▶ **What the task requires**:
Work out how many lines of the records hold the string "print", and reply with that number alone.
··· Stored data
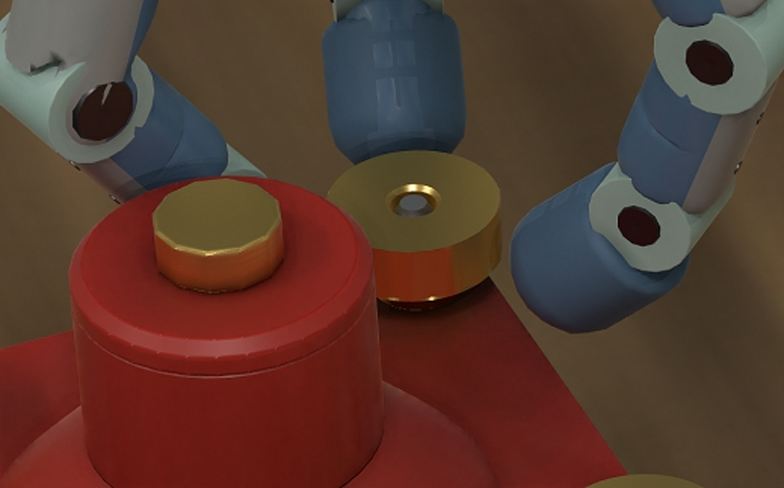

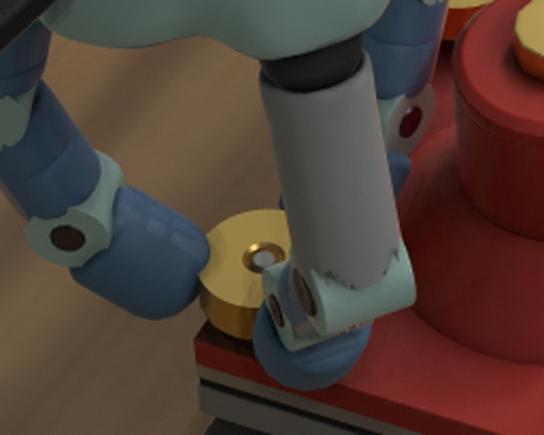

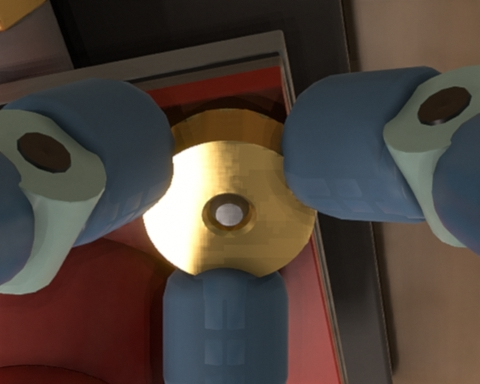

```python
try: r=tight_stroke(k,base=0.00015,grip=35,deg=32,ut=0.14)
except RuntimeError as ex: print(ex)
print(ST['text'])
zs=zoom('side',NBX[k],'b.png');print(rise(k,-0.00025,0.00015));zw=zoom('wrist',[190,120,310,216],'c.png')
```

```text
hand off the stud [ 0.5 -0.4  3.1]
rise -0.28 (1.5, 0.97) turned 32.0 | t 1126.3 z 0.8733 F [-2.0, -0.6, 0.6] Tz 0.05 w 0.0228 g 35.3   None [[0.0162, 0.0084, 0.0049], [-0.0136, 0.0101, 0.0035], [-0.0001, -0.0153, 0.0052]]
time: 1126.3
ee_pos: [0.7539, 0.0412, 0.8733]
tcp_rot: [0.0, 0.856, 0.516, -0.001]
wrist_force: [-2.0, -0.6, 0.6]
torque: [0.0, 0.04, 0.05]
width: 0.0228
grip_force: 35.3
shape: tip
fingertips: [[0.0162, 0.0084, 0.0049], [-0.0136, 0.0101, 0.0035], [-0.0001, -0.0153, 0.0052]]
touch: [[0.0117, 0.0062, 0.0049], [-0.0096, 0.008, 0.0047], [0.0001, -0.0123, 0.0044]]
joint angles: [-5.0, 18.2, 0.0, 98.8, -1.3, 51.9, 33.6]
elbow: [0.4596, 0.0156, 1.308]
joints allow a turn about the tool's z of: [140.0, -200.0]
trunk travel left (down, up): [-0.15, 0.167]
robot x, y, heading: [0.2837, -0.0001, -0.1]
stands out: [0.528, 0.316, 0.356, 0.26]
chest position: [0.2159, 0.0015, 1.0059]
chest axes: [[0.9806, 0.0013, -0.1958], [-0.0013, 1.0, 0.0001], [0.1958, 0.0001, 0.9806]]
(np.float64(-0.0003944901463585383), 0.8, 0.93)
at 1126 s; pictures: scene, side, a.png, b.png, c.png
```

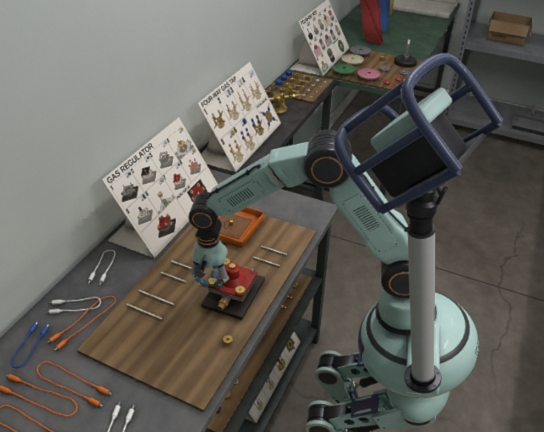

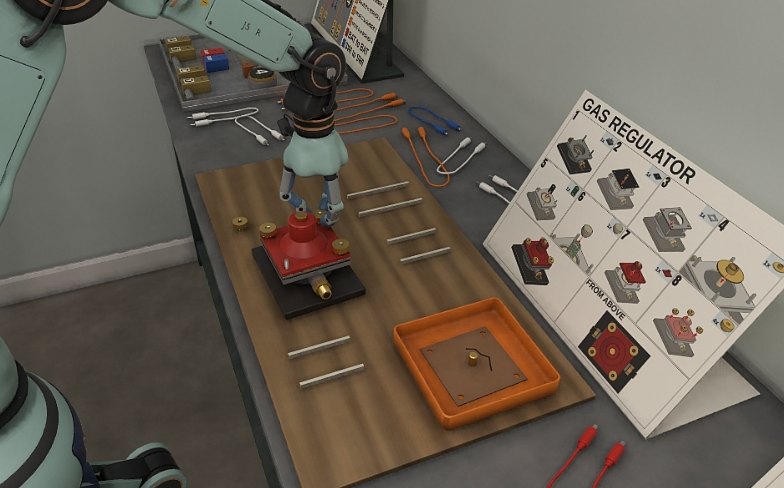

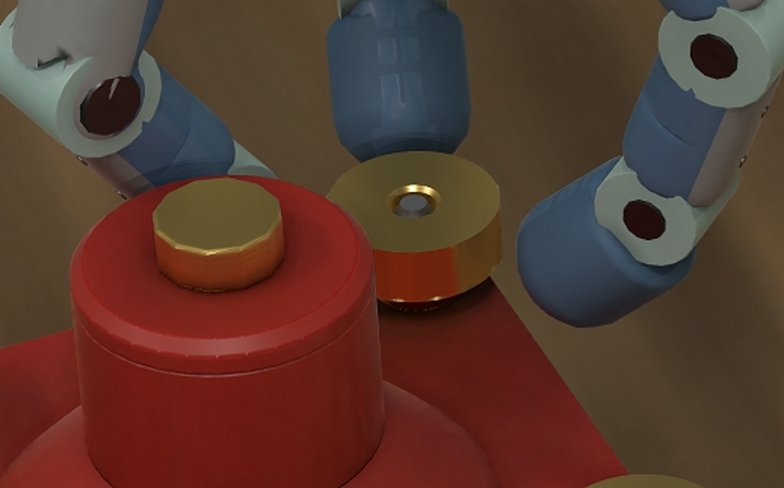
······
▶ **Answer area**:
3